Quoi de mieux pour se refaire une santé que d'organiser un remake d'un film culte mais très méconnu. C'est l'idée de Nicolas Cage, producteur et acteur principal de l'adaptation de Wicker Man. Il engage alors Neil LaBute, cinéaste reconnu mais qui n'a pas convaincu grand monde lors de son passage dans le genre fantastique avec Possession. Pourtant, ce tandem de choc s'associe pour créer le pire four de la carrière de Cage. La faute en revient dans un premier temps au réalisateur. LaBute est ici dans l'incapacité artistique de nous faire trembler ou de créer un lien entre le personnage principal et le spectateur. Quant les troubles psychologiques du personnage ne sont pas pompeusement mises en scène par de lourds effets (l'affreux délire sur le bateau annonce clairement la couleur du film ainsi que de la qualité de celui ci), c'est le descriptif du village et de l'ile qui s'emberlificote dans les poncifs d'un Twin Peaks du pauvre (des habitants cinglés avec des gueules horriblement surligné par un cadrage à la Jean-Marie Poiré, un village perdu dans une forêt). Le suspens ne décolle jamais et l'enquête, lourdement mené par Cage, enfile les évènements tous sauf passionnants (un corbeau qui surgit d'un pupitre, un rondin de bois prêt à écraser l'inspecteur).
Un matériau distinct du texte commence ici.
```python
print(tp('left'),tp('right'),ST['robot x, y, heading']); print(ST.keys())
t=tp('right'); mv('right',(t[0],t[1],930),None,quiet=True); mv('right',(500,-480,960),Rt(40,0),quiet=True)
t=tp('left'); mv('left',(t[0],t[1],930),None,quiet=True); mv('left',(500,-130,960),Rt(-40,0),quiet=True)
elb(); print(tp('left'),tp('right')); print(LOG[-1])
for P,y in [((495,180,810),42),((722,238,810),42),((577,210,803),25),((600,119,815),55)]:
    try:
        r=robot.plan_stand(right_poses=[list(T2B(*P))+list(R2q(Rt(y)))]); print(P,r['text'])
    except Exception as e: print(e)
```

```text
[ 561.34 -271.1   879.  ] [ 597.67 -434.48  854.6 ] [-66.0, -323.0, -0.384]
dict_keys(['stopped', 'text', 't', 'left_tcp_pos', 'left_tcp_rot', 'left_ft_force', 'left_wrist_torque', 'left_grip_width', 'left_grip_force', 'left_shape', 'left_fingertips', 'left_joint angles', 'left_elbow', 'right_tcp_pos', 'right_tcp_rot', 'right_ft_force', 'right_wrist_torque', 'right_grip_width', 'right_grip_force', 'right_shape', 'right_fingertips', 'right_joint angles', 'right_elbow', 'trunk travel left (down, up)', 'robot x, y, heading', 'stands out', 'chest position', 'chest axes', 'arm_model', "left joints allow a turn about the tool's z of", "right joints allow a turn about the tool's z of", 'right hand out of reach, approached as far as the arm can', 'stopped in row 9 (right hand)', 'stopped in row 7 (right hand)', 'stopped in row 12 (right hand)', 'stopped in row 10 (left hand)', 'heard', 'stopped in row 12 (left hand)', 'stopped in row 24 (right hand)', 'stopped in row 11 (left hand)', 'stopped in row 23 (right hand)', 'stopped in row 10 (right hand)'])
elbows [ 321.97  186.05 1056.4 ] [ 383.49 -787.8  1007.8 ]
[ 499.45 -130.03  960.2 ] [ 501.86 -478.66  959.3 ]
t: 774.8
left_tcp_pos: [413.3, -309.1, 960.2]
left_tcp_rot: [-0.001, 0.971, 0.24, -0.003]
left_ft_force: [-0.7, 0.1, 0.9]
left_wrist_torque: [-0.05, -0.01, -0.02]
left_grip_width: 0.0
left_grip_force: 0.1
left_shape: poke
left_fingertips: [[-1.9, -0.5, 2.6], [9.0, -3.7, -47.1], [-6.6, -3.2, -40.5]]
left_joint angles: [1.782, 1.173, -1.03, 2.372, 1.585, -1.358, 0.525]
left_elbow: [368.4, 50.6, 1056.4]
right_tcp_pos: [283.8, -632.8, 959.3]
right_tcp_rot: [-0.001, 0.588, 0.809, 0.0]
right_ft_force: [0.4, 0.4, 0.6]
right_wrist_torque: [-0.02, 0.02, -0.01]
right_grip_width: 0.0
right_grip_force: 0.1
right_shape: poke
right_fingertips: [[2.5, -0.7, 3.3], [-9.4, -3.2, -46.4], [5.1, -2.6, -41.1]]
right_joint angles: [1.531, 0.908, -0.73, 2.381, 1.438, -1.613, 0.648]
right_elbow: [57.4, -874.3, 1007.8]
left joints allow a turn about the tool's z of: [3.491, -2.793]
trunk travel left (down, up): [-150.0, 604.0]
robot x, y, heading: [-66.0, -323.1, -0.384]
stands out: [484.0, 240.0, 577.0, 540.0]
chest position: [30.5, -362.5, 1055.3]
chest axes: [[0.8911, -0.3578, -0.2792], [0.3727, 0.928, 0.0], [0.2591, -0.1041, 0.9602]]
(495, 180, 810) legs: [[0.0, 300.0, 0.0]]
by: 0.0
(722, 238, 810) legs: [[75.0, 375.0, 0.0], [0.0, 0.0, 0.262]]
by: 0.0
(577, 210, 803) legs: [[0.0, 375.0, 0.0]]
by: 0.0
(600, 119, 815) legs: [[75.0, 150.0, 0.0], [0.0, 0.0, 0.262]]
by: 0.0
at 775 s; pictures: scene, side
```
Mais cela est encore pire quand le réalisateur insiste bec et ongle pour faire de ce film un sosie raté de la série de David Lynch. Du coup, les scènes étranges deviennent encore plus bizarre, poussant un peu plus l'hilarité du spectateur, qui à réussit à rester cloué sur son siège, par d'étrange coutumes locales mise en scène avec un souci constant de dérision involontaire (un défilé tout sauf inquiétant) . Et les scènes de combat sont guère plus emballant. Pour preuve, le combat de taikwondo entre Nicolas Cage et Leelee Sobieski (qui ne rate décidément pas une occasion pour se ridiculiser sur la scène internationale) est d'un burlesque à se pisser dessus. Car si le film est aussi drôle, c'est grâce aux acteurs qui semblent pédaler dans le couscous durant tout le film. Le jeu pachidermique et surligné de Cage est accompagné par la transparence de Kate Beahane et le cabotinage de Ellen Burstyn, qui s'est barbouillé de peinture pour l'occasion. Enfin, dans l'optique de pousser un peu plus la comparaison avec Twin Peaks, le réalisateur à engagé l'inénarrable Angelo Badalamenti pour le son. Sauf que le compositeur attitré de Lynch n'est pas plus inspiré par le projet que le metteur en scène, composant une musique lourde et trop appuyé.

The Wicker Man est donc nul, mais réussit le pari de faire rire malgré lui. Mais, outre le fait de prouver que Cage peut être un très mauvais acteur, le film montre que l'on n'est pas David Lynch quand on est dans l'incapacité de s'approprier son univers.